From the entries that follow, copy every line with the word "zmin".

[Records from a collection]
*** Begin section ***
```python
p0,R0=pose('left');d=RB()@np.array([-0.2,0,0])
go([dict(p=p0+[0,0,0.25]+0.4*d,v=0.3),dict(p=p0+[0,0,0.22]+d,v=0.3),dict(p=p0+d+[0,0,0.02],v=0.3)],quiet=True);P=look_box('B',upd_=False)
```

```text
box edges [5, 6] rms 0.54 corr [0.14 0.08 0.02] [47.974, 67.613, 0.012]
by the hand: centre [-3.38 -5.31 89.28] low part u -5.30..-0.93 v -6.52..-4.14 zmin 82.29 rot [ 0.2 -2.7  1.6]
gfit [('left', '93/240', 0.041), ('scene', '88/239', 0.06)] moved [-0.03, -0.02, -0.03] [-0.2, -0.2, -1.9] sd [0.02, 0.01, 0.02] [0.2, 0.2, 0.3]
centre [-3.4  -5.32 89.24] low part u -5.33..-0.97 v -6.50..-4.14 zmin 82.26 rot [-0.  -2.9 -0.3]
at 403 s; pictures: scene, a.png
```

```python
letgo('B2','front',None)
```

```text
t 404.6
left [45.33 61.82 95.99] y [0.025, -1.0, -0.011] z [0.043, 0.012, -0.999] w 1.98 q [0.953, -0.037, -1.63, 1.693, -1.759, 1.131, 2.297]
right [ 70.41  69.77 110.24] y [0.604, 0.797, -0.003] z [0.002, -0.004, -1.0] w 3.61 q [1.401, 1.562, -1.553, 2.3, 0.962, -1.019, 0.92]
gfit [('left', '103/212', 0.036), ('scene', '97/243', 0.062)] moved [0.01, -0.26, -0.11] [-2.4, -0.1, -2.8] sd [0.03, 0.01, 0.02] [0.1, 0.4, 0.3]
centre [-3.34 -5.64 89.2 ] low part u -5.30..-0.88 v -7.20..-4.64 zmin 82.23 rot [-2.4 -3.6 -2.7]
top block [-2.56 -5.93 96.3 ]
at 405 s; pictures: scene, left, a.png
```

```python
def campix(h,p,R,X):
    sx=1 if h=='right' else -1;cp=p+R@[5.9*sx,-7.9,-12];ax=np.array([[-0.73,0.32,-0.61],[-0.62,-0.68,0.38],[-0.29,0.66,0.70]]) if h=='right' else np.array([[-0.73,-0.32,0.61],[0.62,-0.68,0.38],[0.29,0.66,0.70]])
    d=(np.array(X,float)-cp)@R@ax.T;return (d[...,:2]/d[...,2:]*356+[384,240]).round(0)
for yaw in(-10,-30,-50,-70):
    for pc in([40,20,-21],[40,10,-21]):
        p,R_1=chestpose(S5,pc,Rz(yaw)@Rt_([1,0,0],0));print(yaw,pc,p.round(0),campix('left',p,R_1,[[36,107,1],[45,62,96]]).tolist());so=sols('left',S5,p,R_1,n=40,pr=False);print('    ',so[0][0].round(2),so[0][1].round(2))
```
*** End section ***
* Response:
by the hand: centre [-3.38 -5.31 89.28] low part u -5.30..-0.93 v -6.52..-4.14 zmin 82.29 rot [ 0.2 -2.7  1.6]
centre [-3.4  -5.32 89.24] low part u -5.33..-0.97 v -6.50..-4.14 zmin 82.26 rot [-0.  -2.9 -0.3]
centre [-3.34 -5.64 89.2 ] low part u -5.30..-0.88 v -7.20..-4.64 zmin 82.23 rot [-2.4 -3.6 -2.7]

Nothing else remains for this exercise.